14 Temmuz 2011 Perşembe

Prison Break - 2. sezondayız

Şimdiye kadar izlediğim diziler içinde en iddialı oyunculukların sergilendiği dizi. Özellikle T-bag ve Abruzzi (fotoğrafta soldan ikinci ve sağdan ikinci aktörler) inanılmaz. Abruzzi kendisinin de söylediği gibi "Shakespearevari bir mafyayı", T-bag ise kendi yarattığı dil hareketleri,saç modeli ile psikopat bir "sürüngen"i canlandırıyor. T-bag'in kızı ya da eşi olsam bu diziyi izledikten sonra onunla aynı evi paylaşmak ister miydim bilemiyorum :) Başrollerdeki Burrows ve Scofield (soldan üçüncü ve dördüncü) ise ağırbaşlı - ölçülü - disiplinli oyunculukları (ve tabii etkileyici fizikleri) ile başarılı bir oyun çıkarıyorlar. Yan karakterlerin tümü o kadar iyi tanımlanmış ki aslında tüm oyuncular başrolü paylaşmış diyebilirim.
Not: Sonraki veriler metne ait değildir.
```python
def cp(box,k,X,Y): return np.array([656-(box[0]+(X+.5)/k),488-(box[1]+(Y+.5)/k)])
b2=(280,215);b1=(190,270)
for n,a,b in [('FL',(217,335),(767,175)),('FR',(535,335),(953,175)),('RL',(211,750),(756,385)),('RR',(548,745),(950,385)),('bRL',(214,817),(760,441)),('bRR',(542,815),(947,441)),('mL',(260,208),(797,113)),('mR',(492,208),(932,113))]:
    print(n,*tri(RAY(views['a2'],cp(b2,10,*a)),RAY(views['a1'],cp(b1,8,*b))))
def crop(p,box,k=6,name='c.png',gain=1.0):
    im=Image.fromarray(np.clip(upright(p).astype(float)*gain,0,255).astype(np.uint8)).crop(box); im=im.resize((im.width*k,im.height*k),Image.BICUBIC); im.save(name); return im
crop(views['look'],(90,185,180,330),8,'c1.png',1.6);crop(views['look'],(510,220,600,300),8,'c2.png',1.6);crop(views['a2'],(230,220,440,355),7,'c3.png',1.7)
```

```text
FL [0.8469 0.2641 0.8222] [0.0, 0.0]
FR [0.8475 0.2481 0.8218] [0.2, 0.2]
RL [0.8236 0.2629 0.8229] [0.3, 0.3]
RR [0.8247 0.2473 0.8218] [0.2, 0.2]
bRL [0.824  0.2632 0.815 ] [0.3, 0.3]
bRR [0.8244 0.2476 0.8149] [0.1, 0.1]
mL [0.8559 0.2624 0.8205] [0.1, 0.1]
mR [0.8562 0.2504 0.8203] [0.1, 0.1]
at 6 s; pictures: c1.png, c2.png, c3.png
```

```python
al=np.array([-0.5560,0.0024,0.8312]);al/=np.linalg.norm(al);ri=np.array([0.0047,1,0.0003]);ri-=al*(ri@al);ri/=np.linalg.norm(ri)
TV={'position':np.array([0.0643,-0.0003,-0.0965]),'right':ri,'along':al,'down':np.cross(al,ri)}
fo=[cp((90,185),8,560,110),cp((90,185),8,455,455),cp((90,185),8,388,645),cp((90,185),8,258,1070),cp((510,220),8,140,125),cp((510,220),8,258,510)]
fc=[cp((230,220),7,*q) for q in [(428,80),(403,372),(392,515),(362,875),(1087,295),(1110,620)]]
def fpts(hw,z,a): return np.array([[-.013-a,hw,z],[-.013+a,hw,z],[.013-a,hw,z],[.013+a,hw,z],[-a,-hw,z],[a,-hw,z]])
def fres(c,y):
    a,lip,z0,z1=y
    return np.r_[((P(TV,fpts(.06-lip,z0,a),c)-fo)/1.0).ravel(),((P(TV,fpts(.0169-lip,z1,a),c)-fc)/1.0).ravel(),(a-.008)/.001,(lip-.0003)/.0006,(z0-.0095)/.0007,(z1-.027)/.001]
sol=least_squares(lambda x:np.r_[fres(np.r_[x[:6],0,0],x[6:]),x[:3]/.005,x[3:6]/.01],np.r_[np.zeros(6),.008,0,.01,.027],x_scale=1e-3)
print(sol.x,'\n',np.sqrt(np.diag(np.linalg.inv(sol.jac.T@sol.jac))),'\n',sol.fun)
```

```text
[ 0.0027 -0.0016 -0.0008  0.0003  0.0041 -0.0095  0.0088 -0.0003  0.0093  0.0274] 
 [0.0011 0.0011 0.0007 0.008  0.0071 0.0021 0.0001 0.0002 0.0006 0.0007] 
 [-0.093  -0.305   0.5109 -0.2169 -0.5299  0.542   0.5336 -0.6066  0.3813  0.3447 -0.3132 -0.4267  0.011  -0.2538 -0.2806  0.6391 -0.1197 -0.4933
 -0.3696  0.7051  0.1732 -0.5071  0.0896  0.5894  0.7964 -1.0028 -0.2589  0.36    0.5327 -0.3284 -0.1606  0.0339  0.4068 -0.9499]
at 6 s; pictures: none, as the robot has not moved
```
Evet, evet, artık gönül rahatlığıyla tavsiye edebilirim diziyi...

7 Temmuz 2011 Perşembe

İşler de aşklar gibidir...

... hiç kimse bir gün biteceğini düşünerek başlamaz ne işe, ne de aşka... Önüme ailem için, benim için, kariyerim için güzel olacağını düşündüğüm bir fırsat çıktı; dört yıl önce koşarak geldiğim ve mutlu günler geçirdiğim işimden hüzünlenerek ayrılıyorum ve yepyeni bir takımın bir parçası olmak üzere yola çıkıyorum.

     
Bana şans dileyin...

6 Temmuz 2011 Çarşamba

Sir Elton John,hizmetinizdeyim...

Tam 18 yıl önce bir Haziran akşamı, daha doğrusu benim ÖYS'ye girdiğim stresli ve yorgun günün akşamı kardeşimle birlikte İnönü Stadı'nda Elton John konserine gitmiştik, annemle babam bizi kapıda beklemişlerdi. Konser çıkışı kendimize The One tişörtü bile almış, yıllarca giyip hava atmıştık. İlk Elton John kasetimizi de konserin ertesi günü satın almıştık da annem bile sevip biz evde yokken dinler olmuştu.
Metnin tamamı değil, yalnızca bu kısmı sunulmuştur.